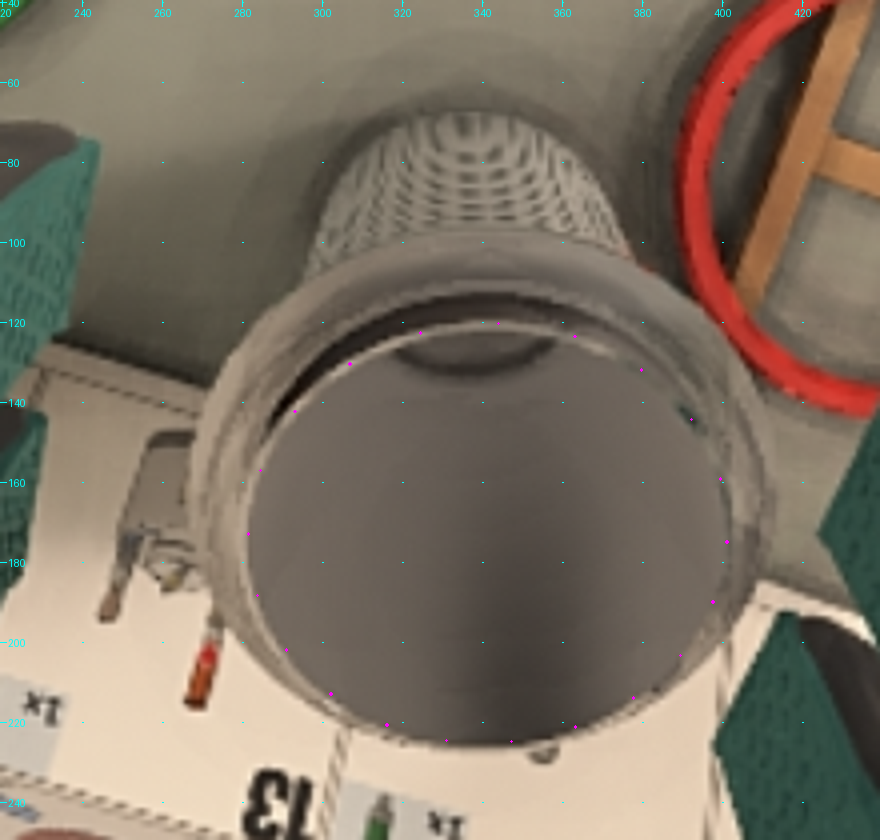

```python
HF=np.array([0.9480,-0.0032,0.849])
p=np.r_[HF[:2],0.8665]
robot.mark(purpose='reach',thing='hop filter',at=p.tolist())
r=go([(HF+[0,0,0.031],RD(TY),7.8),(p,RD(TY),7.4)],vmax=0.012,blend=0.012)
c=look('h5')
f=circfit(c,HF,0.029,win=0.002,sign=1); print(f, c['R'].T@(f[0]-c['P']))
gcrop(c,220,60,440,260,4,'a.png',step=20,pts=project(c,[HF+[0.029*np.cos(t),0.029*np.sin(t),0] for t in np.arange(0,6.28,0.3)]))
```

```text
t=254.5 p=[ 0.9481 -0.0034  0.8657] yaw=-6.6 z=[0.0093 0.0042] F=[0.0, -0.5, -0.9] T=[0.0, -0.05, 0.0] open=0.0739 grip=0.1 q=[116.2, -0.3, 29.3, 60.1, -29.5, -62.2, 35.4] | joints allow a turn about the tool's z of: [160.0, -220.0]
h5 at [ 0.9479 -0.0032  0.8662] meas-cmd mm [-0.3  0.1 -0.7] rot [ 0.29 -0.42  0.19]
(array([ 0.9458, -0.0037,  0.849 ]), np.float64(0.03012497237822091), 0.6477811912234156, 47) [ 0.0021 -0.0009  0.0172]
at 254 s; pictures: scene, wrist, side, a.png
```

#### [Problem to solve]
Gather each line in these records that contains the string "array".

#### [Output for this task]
HF=np.array([0.9480,-0.0032,0.849])
(array([ 0.9458, -0.0037,  0.849 ]), np.float64(0.03012497237822091), 0.6477811912234156, 47) [ 0.0021 -0.0009  0.0172]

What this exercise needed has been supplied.